Ketika air irigasi tidak lancar makadapat dipastikan mereka akan gagal
panen dan kelaparan. Belum lagi memperhitungkan bahaya limbah yang
dihasilkan oleh pabrik tersebut.
Sungguh sangat ironis, para pengusaha
dan juga penguasa yang tentunya terpelajar dan bermatabat terlihat
begitu obsesi untuk mendirikan pabrik semen demi keuntungan segelintir
orang. Sementara itu di sisi lain, Sedulur Sikep bersama dengan
masyarakat Sukolilo berjuang memepertahankan tanah dan kehidupan mereka.
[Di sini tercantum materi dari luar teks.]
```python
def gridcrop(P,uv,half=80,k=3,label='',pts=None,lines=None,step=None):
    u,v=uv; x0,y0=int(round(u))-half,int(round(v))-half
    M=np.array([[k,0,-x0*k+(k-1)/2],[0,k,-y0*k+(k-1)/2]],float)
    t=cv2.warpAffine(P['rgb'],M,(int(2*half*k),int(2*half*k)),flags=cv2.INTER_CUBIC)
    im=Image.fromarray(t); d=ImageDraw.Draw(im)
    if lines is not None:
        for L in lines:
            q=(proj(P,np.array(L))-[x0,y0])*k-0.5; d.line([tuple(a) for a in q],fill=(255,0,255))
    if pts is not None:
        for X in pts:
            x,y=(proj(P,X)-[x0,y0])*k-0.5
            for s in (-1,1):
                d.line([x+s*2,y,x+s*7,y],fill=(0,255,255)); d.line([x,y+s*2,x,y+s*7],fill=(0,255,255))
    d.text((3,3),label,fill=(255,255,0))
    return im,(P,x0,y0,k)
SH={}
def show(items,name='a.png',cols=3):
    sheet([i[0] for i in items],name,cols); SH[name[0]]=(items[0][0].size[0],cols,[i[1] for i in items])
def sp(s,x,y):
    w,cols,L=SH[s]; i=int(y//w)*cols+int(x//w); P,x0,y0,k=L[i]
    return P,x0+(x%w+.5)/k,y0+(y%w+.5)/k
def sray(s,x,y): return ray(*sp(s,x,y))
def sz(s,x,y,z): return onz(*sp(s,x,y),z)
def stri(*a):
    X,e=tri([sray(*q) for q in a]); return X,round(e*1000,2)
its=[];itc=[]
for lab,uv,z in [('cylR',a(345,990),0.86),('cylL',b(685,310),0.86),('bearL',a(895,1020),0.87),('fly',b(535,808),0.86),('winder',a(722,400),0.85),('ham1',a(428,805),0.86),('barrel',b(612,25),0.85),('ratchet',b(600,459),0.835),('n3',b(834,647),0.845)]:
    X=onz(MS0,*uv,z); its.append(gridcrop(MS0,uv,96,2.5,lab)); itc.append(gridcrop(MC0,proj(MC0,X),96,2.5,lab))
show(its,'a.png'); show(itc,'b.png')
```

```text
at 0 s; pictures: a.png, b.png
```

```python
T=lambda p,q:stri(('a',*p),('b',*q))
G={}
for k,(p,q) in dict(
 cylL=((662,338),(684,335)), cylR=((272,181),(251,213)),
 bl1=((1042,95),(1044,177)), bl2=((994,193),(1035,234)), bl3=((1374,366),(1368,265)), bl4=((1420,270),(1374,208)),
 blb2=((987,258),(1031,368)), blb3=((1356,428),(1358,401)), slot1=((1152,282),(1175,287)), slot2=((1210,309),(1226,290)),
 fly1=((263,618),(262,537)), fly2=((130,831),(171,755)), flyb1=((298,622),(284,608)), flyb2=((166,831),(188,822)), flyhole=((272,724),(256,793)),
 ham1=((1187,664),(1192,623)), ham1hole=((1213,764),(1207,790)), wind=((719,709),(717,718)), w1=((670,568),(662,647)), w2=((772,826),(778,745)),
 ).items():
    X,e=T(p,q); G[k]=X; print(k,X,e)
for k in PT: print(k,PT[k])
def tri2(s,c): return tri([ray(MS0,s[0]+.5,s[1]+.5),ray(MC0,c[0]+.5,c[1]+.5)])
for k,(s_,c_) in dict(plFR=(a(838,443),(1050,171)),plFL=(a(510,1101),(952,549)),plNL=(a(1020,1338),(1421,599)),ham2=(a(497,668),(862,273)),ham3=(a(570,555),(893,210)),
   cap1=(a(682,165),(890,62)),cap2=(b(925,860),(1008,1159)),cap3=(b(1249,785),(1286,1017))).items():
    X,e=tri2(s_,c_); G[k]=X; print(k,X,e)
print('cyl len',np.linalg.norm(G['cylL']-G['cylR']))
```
Apakah mereka yang terpelajar dan berkuasa hanya akan menjadi
‘penjajah’ atas mereka yang lemah dan tidak terpelajar?
Barangkali saya terlalu terbawa suasana,
namun begitulah gejolak hati yang saya rasakan ketika saya berkunjung
dan tinggal bersama Sedulur Sikep. Haru bercampur iba, dan sejenak
serasa ditelanjangi alam pikir saya.Bagaimana mungkin pendidikan yang
berjalan bersama dengan modernitas dengan tanpa persasaan menghimpit dan
orang-orang yang menghendaki hidup dengan damai. Saya banyak belajar
tentang kesahajaan hidup dari mereka, sebagian kecil saja yang dapat
saya serap kemudian saya tuliskan. Besar kemungkinan saya terlalu
dangkal dan sok tahu dalam memahami Sedulur Sikep, hal ini pula yang
mendorong saya untuk kembali berkunjung ke Sukolilo, sehingga bisa
belajar untuk lebih arif dengan alam dan sesama, entah kapan.
Selamat berjuang saudaraku, Sedulur Sikep.